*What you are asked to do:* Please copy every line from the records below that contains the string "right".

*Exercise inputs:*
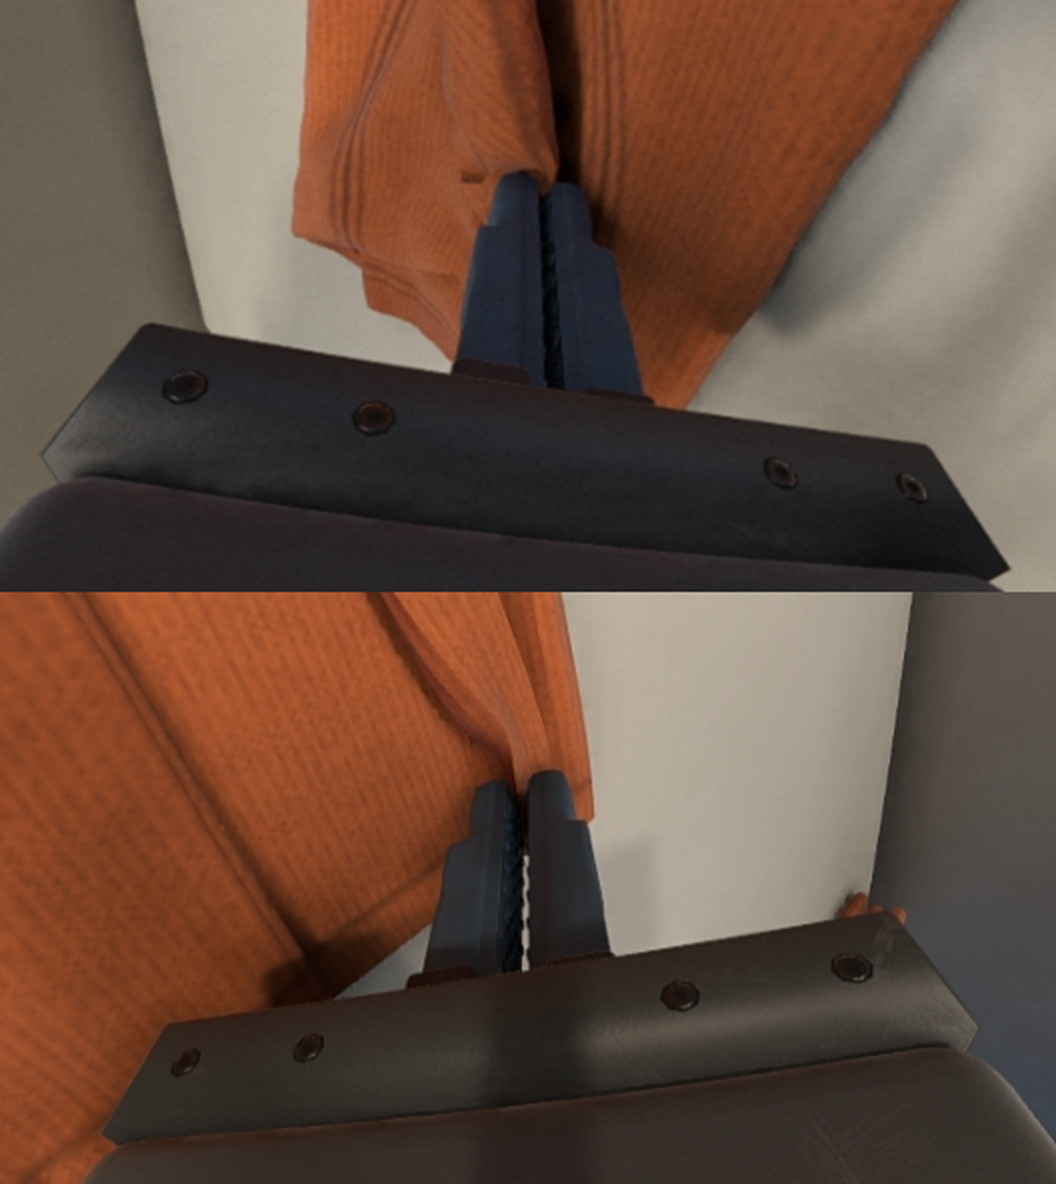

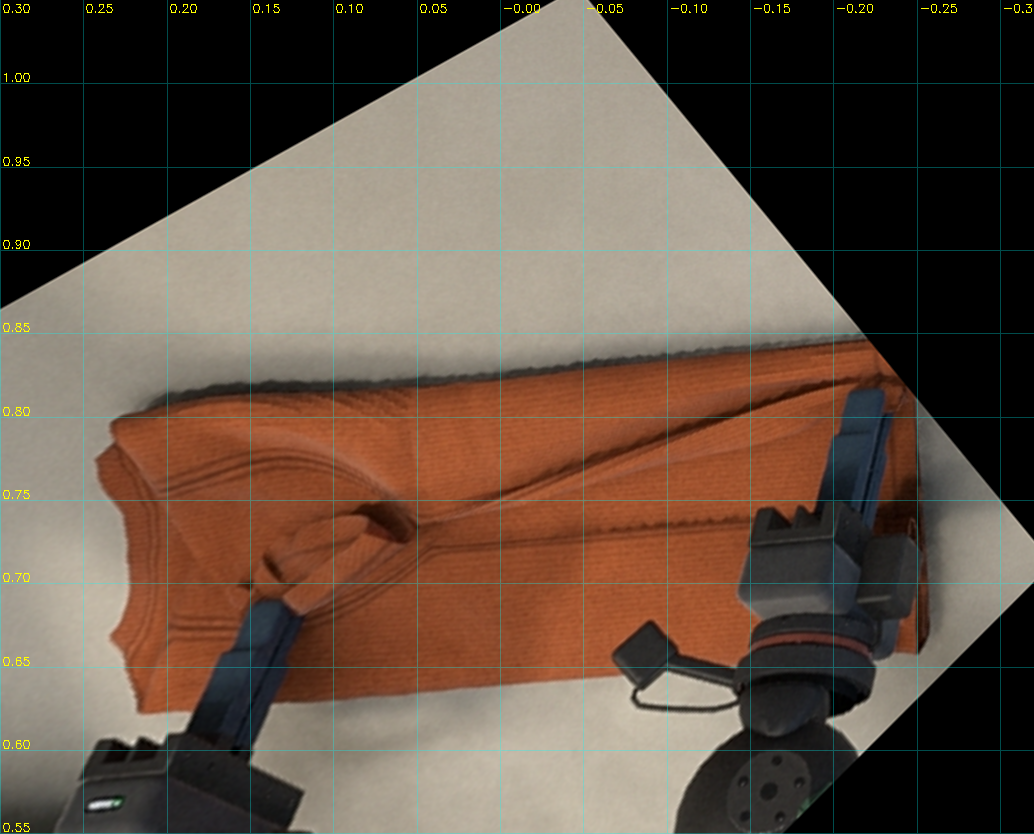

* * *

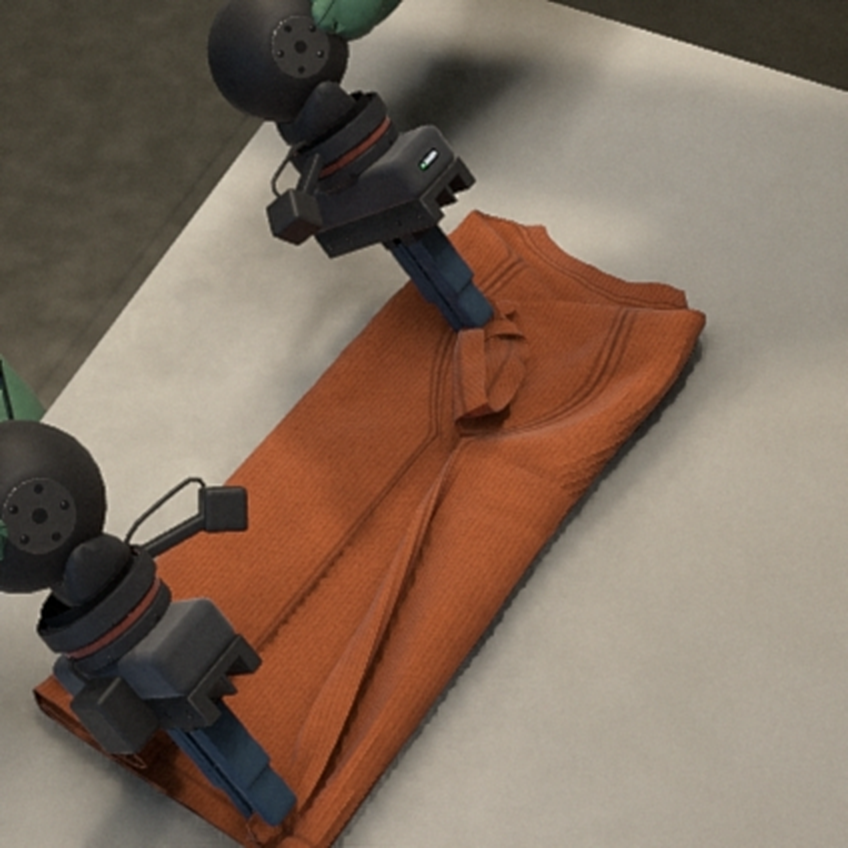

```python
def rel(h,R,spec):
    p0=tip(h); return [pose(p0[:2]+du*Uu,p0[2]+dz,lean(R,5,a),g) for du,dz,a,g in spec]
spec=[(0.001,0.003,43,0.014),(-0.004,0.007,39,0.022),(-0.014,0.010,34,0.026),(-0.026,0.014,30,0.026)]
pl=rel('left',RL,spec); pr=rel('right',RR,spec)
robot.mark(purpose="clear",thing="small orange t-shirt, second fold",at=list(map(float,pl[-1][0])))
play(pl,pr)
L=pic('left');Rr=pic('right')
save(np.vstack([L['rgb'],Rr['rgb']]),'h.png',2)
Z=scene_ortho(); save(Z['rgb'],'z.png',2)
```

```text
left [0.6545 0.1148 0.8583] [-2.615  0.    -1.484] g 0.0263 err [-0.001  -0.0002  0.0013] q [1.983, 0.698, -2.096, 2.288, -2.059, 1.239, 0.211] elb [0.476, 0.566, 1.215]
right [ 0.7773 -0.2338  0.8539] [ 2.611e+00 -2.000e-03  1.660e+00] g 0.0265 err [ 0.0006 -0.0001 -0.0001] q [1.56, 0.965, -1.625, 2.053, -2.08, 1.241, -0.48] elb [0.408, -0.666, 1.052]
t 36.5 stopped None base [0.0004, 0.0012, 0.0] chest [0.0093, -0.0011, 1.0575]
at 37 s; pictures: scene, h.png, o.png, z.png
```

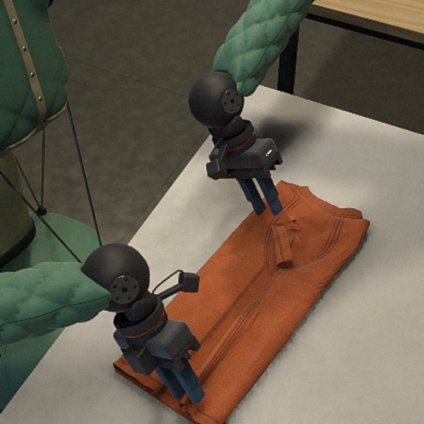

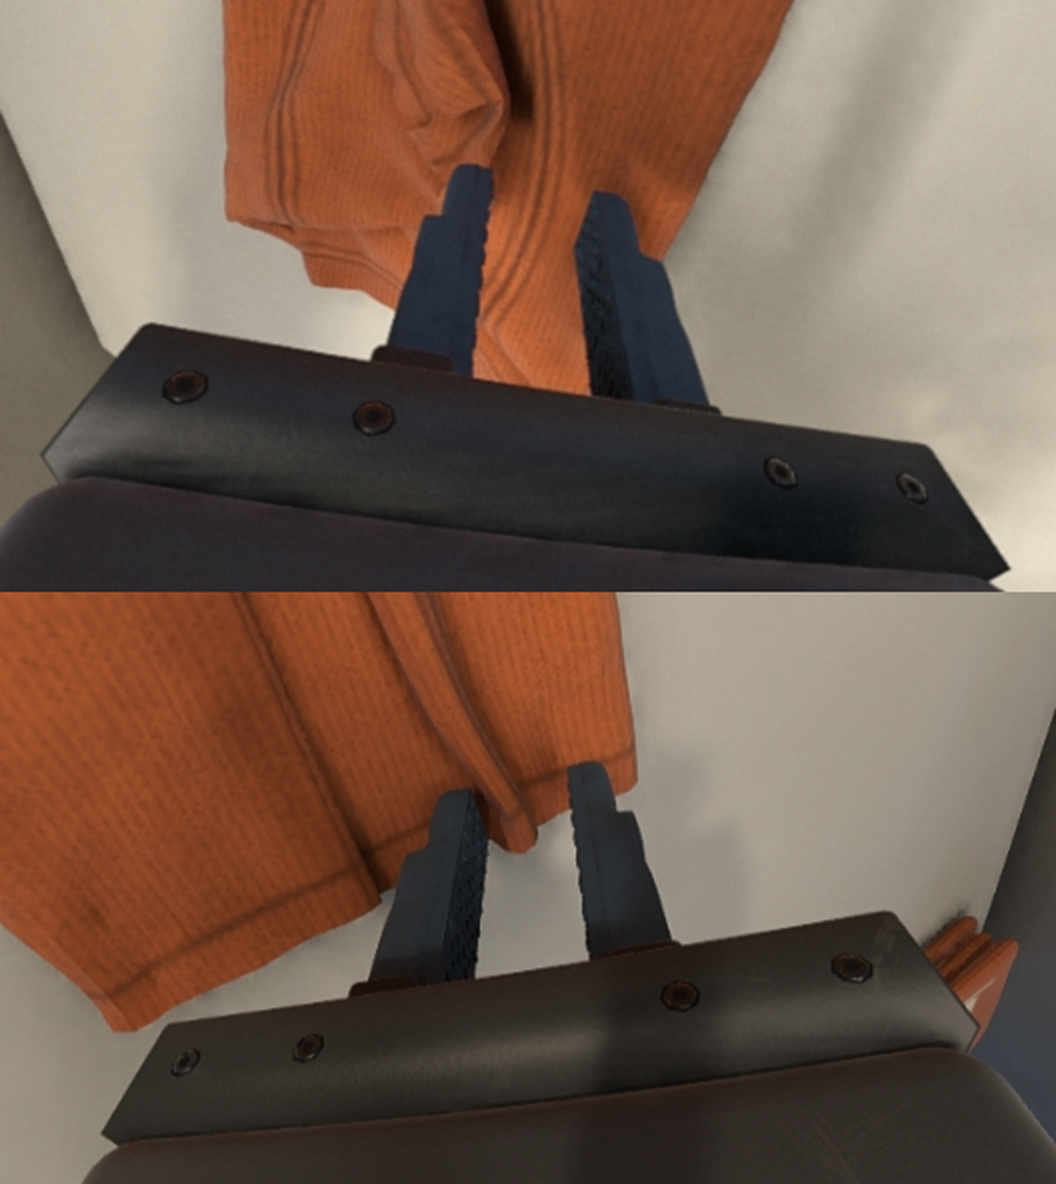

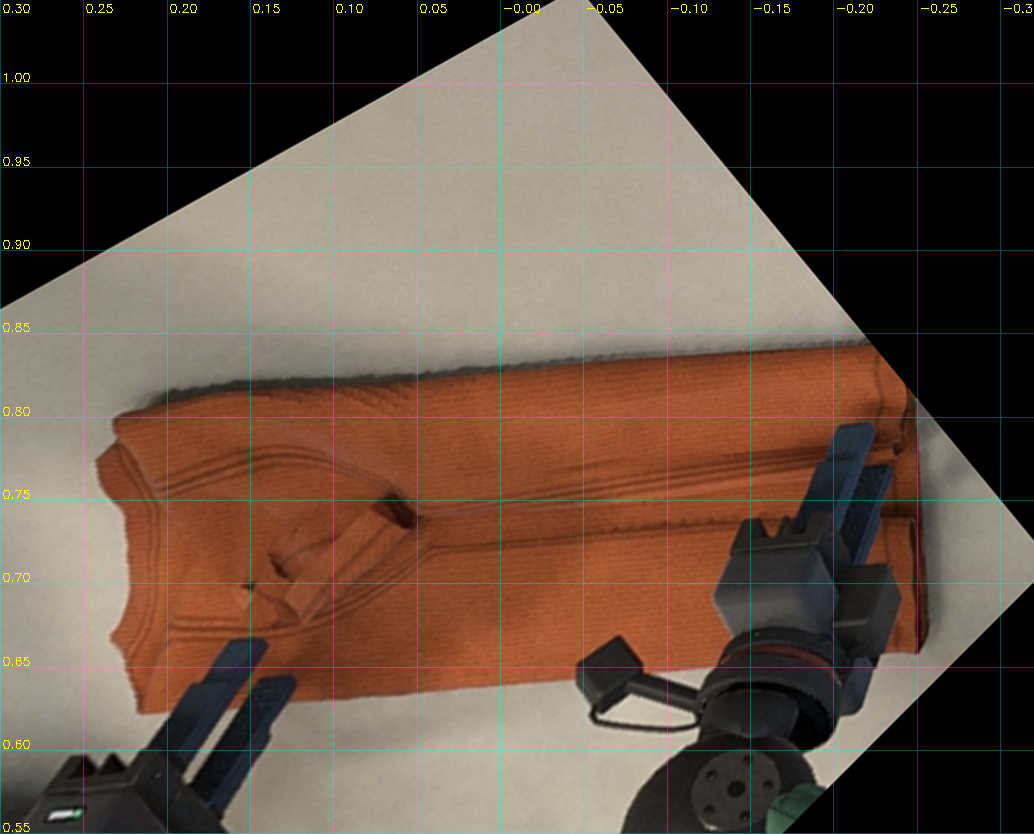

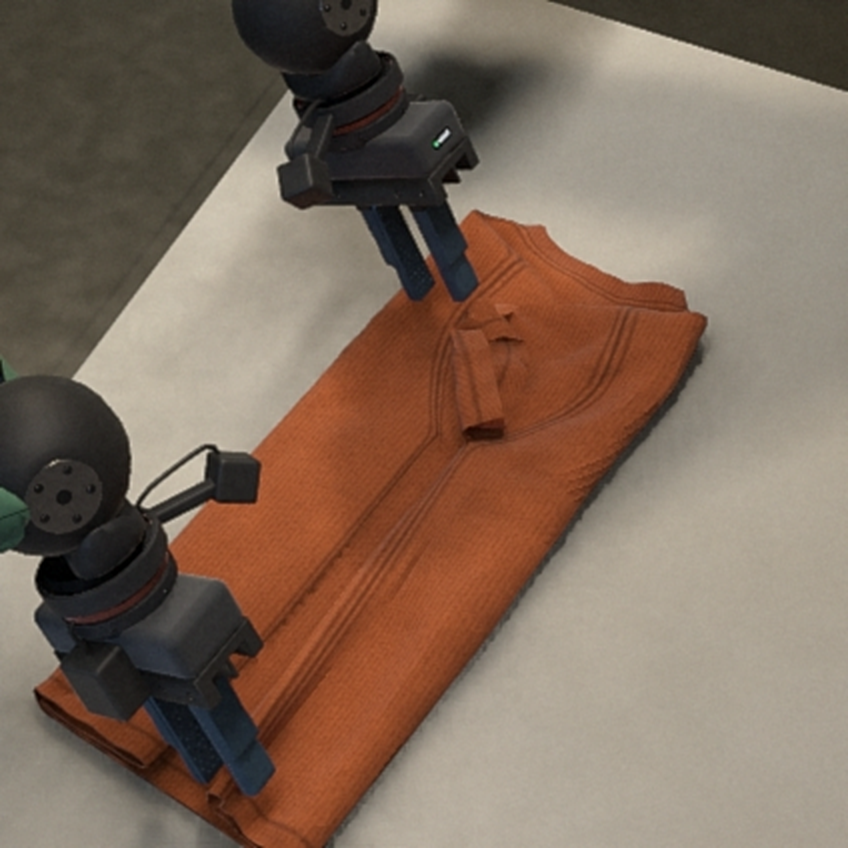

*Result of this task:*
pl=rel('left',RL,spec); pr=rel('right',RR,spec)
L=pic('left');Rr=pic('right')
right [ 0.7773 -0.2338  0.8539] [ 2.611e+00 -2.000e-03  1.660e+00] g 0.0265 err [ 0.0006 -0.0001 -0.0001] q [1.56, 0.965, -1.625, 2.053, -2.08, 1.241, -0.48] elb [0.408, -0.666, 1.052]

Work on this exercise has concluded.